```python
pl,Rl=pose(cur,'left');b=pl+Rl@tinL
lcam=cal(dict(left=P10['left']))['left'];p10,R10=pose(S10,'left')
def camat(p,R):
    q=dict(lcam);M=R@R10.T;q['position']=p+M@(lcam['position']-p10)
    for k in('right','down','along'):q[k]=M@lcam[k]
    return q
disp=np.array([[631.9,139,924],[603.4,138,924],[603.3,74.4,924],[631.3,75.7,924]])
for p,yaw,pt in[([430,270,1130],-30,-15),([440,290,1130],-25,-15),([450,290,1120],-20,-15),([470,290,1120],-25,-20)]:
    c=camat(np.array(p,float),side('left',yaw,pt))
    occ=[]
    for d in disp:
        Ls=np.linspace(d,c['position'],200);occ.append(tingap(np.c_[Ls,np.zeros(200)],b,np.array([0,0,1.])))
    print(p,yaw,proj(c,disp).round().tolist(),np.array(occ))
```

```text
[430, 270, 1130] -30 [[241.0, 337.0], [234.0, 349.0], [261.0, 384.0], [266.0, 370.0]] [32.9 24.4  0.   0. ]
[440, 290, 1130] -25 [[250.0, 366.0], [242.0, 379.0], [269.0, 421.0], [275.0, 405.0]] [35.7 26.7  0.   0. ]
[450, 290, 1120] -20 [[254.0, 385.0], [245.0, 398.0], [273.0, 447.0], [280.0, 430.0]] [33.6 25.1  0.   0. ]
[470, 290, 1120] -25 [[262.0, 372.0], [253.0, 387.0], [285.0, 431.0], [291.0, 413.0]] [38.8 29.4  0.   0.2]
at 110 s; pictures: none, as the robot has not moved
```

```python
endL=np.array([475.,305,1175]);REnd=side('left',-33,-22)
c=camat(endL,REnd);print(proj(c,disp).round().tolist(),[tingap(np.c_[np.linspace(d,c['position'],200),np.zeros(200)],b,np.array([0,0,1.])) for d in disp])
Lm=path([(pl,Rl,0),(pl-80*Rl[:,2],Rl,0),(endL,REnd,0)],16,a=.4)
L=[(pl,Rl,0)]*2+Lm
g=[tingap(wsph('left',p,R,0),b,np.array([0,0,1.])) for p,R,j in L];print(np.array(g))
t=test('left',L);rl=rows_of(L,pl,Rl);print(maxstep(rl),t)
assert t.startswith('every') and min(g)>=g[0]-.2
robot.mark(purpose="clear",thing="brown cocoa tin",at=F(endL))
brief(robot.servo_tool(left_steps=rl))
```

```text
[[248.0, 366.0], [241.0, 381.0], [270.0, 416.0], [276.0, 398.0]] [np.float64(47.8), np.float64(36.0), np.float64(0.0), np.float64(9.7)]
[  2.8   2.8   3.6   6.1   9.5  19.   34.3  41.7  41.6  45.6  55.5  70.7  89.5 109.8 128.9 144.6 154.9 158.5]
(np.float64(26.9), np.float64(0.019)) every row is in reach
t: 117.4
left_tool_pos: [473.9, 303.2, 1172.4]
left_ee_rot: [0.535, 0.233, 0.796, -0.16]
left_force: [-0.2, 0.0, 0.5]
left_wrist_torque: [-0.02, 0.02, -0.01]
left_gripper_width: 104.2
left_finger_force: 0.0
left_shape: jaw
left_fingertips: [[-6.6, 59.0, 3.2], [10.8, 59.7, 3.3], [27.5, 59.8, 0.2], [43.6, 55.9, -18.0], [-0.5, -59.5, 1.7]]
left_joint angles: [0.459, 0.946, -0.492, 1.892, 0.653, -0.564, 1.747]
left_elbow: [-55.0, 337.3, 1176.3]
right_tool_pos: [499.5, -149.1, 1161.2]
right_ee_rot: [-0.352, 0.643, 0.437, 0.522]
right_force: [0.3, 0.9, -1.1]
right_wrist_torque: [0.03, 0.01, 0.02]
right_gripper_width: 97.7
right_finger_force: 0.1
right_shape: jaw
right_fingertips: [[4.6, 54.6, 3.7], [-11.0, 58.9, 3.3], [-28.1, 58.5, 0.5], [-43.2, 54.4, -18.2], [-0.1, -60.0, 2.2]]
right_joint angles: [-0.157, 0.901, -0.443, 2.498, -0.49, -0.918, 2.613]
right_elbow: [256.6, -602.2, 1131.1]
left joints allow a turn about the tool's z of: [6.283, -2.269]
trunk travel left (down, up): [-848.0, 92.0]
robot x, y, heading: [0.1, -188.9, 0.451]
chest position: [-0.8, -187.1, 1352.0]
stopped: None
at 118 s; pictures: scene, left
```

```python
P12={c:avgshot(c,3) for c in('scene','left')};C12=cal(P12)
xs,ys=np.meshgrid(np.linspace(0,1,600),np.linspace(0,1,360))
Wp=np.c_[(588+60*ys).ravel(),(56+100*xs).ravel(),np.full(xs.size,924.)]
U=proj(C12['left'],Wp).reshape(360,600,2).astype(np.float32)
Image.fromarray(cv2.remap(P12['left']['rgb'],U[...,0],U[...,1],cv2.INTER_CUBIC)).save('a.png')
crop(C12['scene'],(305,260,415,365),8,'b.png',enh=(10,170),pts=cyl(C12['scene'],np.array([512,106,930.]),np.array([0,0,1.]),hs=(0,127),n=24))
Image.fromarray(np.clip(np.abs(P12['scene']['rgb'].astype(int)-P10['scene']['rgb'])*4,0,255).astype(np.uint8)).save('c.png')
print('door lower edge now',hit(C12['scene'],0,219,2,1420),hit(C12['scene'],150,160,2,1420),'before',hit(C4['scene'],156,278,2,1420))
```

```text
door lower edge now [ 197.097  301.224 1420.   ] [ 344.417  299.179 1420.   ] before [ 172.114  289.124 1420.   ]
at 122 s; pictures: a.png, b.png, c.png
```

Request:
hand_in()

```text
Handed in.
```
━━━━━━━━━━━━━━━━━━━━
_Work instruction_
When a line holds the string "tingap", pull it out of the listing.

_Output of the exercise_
        Ls=np.linspace(d,c['position'],200);occ.append(tingap(np.c_[Ls,np.zeros(200)],b,np.array([0,0,1.])))
c=camat(endL,REnd);print(proj(c,disp).round().tolist(),[tingap(np.c_[np.linspace(d,c['position'],200),np.zeros(200)],b,np.array([0,0,1.])) for d in disp])
g=[tingap(wsph('left',p,R,0),b,np.array([0,0,1.])) for p,R,j in L];print(np.array(g))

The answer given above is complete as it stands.